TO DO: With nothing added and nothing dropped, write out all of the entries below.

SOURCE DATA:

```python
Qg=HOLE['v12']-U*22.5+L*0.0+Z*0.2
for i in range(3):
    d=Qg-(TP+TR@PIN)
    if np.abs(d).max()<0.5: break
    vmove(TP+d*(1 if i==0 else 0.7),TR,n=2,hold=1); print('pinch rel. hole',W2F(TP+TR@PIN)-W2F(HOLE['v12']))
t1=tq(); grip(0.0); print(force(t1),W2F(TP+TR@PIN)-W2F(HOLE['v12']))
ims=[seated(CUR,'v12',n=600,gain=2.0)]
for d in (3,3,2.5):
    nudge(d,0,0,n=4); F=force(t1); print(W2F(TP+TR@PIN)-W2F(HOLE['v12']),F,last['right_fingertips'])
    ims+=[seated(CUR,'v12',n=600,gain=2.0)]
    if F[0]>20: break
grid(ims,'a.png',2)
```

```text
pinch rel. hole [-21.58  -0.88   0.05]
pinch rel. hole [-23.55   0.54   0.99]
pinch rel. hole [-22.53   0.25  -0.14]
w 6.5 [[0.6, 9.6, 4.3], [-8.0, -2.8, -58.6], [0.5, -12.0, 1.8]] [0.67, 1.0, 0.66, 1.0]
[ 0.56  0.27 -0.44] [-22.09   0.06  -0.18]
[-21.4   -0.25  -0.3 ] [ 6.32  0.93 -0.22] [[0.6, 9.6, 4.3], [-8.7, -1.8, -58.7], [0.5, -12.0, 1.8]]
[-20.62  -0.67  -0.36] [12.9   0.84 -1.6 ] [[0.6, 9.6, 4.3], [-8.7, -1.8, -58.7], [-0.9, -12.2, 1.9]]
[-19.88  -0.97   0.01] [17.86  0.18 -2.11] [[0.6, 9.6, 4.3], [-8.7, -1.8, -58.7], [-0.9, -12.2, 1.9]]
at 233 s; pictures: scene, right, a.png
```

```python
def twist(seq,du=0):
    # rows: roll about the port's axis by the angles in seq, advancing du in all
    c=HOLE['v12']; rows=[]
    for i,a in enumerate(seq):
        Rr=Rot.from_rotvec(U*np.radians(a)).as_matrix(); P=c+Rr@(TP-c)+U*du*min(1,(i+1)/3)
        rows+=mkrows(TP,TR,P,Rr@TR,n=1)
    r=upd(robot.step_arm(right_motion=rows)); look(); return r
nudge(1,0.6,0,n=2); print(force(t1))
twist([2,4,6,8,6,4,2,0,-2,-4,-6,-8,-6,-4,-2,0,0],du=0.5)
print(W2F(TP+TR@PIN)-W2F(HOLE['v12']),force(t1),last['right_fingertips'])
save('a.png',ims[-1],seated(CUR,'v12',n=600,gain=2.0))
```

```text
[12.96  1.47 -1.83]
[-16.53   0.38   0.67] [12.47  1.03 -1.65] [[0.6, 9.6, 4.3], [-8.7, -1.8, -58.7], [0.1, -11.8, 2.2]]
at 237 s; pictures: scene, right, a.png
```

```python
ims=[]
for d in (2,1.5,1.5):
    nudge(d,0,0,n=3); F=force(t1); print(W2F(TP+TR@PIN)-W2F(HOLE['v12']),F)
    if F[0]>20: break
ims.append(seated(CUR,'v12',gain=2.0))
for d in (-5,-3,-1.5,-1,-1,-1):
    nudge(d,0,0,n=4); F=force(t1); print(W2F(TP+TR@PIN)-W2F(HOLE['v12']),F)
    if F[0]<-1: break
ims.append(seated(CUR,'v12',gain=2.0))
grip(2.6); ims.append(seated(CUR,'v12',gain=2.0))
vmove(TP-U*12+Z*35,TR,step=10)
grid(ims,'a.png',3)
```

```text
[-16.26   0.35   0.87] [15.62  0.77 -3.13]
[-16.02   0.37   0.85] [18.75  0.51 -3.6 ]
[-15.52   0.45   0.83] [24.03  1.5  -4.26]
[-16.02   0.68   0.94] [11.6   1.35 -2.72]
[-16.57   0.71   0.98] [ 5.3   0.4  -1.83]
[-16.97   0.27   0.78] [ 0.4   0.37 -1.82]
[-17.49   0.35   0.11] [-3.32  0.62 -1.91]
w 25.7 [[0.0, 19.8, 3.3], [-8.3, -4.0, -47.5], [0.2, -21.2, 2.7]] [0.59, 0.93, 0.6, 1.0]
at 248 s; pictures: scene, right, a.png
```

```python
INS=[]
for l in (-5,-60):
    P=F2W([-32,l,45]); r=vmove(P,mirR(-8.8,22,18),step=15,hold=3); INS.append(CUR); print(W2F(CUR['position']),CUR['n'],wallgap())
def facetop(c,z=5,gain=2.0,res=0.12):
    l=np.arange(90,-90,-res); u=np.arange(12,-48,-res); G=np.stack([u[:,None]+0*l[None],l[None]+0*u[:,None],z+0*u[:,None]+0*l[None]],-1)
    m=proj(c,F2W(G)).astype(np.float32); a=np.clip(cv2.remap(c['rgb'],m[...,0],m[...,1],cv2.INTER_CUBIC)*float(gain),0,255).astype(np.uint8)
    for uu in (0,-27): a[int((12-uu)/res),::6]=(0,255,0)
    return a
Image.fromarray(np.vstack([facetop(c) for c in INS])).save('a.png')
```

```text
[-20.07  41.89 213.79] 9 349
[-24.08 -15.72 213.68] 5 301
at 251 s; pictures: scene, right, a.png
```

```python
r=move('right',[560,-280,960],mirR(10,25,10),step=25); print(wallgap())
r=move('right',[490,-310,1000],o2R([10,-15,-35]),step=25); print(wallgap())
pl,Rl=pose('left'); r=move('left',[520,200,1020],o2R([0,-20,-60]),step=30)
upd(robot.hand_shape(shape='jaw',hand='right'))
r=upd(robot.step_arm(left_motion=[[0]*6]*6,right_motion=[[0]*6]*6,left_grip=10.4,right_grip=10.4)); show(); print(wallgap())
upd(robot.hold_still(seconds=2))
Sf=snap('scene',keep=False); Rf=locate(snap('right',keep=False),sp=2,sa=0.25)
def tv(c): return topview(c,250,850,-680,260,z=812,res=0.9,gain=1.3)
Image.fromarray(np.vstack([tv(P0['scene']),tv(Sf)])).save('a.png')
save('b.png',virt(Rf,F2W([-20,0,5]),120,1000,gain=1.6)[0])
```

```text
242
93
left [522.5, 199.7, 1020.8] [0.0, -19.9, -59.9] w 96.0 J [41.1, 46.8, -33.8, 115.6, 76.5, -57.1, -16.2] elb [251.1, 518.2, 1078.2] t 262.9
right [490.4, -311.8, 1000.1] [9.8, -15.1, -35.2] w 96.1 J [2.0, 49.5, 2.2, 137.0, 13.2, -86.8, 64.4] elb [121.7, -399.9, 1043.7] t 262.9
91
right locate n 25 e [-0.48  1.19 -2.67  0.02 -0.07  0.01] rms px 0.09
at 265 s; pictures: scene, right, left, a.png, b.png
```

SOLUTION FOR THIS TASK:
```python
Qg=HOLE['v12']-U*22.5+L*0.0+Z*0.2
for i in range(3):
    d=Qg-(TP+TR@PIN)
    if np.abs(d).max()<0.5: break
    vmove(TP+d*(1 if i==0 else 0.7),TR,n=2,hold=1); print('pinch rel. hole',W2F(TP+TR@PIN)-W2F(HOLE['v12']))
t1=tq(); grip(0.0); print(force(t1),W2F(TP+TR@PIN)-W2F(HOLE['v12']))
ims=[seated(CUR,'v12',n=600,gain=2.0)]
for d in (3,3,2.5):
    nudge(d,0,0,n=4); F=force(t1); print(W2F(TP+TR@PIN)-W2F(HOLE['v12']),F,last['right_fingertips'])
    ims+=[seated(CUR,'v12',n=600,gain=2.0)]
    if F[0]>20: break
grid(ims,'a.png',2)
```

```text
pinch rel. hole [-21.58  -0.88   0.05]
pinch rel. hole [-23.55   0.54   0.99]
pinch rel. hole [-22.53   0.25  -0.14]
w 6.5 [[0.6, 9.6, 4.3], [-8.0, -2.8, -58.6], [0.5, -12.0, 1.8]] [0.67, 1.0, 0.66, 1.0]
[ 0.56  0.27 -0.44] [-22.09   0.06  -0.18]
[-21.4   -0.25  -0.3 ] [ 6.32  0.93 -0.22] [[0.6, 9.6, 4.3], [-8.7, -1.8, -58.7], [0.5, -12.0, 1.8]]
[-20.62  -0.67  -0.36] [12.9   0.84 -1.6 ] [[0.6, 9.6, 4.3], [-8.7, -1.8, -58.7], [-0.9, -12.2, 1.9]]
[-19.88  -0.97   0.01] [17.86  0.18 -2.11] [[0.6, 9.6, 4.3], [-8.7, -1.8, -58.7], [-0.9, -12.2, 1.9]]
at 233 s; pictures: scene, right, a.png
```

```python
def twist(seq,du=0):
    # rows: roll about the port's axis by the angles in seq, advancing du in all
    c=HOLE['v12']; rows=[]
    for i,a in enumerate(seq):
        Rr=Rot.from_rotvec(U*np.radians(a)).as_matrix(); P=c+Rr@(TP-c)+U*du*min(1,(i+1)/3)
        rows+=mkrows(TP,TR,P,Rr@TR,n=1)
    r=upd(robot.step_arm(right_motion=rows)); look(); return r
nudge(1,0.6,0,n=2); print(force(t1))
twist([2,4,6,8,6,4,2,0,-2,-4,-6,-8,-6,-4,-2,0,0],du=0.5)
print(W2F(TP+TR@PIN)-W2F(HOLE['v12']),force(t1),last['right_fingertips'])
save('a.png',ims[-1],seated(CUR,'v12',n=600,gain=2.0))
```

```text
[12.96  1.47 -1.83]
[-16.53   0.38   0.67] [12.47  1.03 -1.65] [[0.6, 9.6, 4.3], [-8.7, -1.8, -58.7], [0.1, -11.8, 2.2]]
at 237 s; pictures: scene, right, a.png
```

```python
ims=[]
for d in (2,1.5,1.5):
    nudge(d,0,0,n=3); F=force(t1); print(W2F(TP+TR@PIN)-W2F(HOLE['v12']),F)
    if F[0]>20: break
ims.append(seated(CUR,'v12',gain=2.0))
for d in (-5,-3,-1.5,-1,-1,-1):
    nudge(d,0,0,n=4); F=force(t1); print(W2F(TP+TR@PIN)-W2F(HOLE['v12']),F)
    if F[0]<-1: break
ims.append(seated(CUR,'v12',gain=2.0))
grip(2.6); ims.append(seated(CUR,'v12',gain=2.0))
vmove(TP-U*12+Z*35,TR,step=10)
grid(ims,'a.png',3)
```

```text
[-16.26   0.35   0.87] [15.62  0.77 -3.13]
[-16.02   0.37   0.85] [18.75  0.51 -3.6 ]
[-15.52   0.45   0.83] [24.03  1.5  -4.26]
[-16.02   0.68   0.94] [11.6   1.35 -2.72]
[-16.57   0.71   0.98] [ 5.3   0.4  -1.83]
[-16.97   0.27   0.78] [ 0.4   0.37 -1.82]
[-17.49   0.35   0.11] [-3.32  0.62 -1.91]
w 25.7 [[0.0, 19.8, 3.3], [-8.3, -4.0, -47.5], [0.2, -21.2, 2.7]] [0.59, 0.93, 0.6, 1.0]
at 248 s; pictures: scene, right, a.png
```

```python
INS=[]
for l in (-5,-60):
    P=F2W([-32,l,45]); r=vmove(P,mirR(-8.8,22,18),step=15,hold=3); INS.append(CUR); print(W2F(CUR['position']),CUR['n'],wallgap())
def facetop(c,z=5,gain=2.0,res=0.12):
    l=np.arange(90,-90,-res); u=np.arange(12,-48,-res); G=np.stack([u[:,None]+0*l[None],l[None]+0*u[:,None],z+0*u[:,None]+0*l[None]],-1)
    m=proj(c,F2W(G)).astype(np.float32); a=np.clip(cv2.remap(c['rgb'],m[...,0],m[...,1],cv2.INTER_CUBIC)*float(gain),0,255).astype(np.uint8)
    for uu in (0,-27): a[int((12-uu)/res),::6]=(0,255,0)
    return a
Image.fromarray(np.vstack([facetop(c) for c in INS])).save('a.png')
```

```text
[-20.07  41.89 213.79] 9 349
[-24.08 -15.72 213.68] 5 301
at 251 s; pictures: scene, right, a.png
```

```python
r=move('right',[560,-280,960],mirR(10,25,10),step=25); print(wallgap())
r=move('right',[490,-310,1000],o2R([10,-15,-35]),step=25); print(wallgap())
pl,Rl=pose('left'); r=move('left',[520,200,1020],o2R([0,-20,-60]),step=30)
upd(robot.hand_shape(shape='jaw',hand='right'))
r=upd(robot.step_arm(left_motion=[[0]*6]*6,right_motion=[[0]*6]*6,left_grip=10.4,right_grip=10.4)); show(); print(wallgap())
upd(robot.hold_still(seconds=2))
Sf=snap('scene',keep=False); Rf=locate(snap('right',keep=False),sp=2,sa=0.25)
def tv(c): return topview(c,250,850,-680,260,z=812,res=0.9,gain=1.3)
Image.fromarray(np.vstack([tv(P0['scene']),tv(Sf)])).save('a.png')
save('b.png',virt(Rf,F2W([-20,0,5]),120,1000,gain=1.6)[0])
```

```text
242
93
left [522.5, 199.7, 1020.8] [0.0, -19.9, -59.9] w 96.0 J [41.1, 46.8, -33.8, 115.6, 76.5, -57.1, -16.2] elb [251.1, 518.2, 1078.2] t 262.9
right [490.4, -311.8, 1000.1] [9.8, -15.1, -35.2] w 96.1 J [2.0, 49.5, 2.2, 137.0, 13.2, -86.8, 64.4] elb [121.7, -399.9, 1043.7] t 262.9
91
right locate n 25 e [-0.48  1.19 -2.67  0.02 -0.07  0.01] rms px 0.09
at 265 s; pictures: scene, right, left, a.png, b.png
```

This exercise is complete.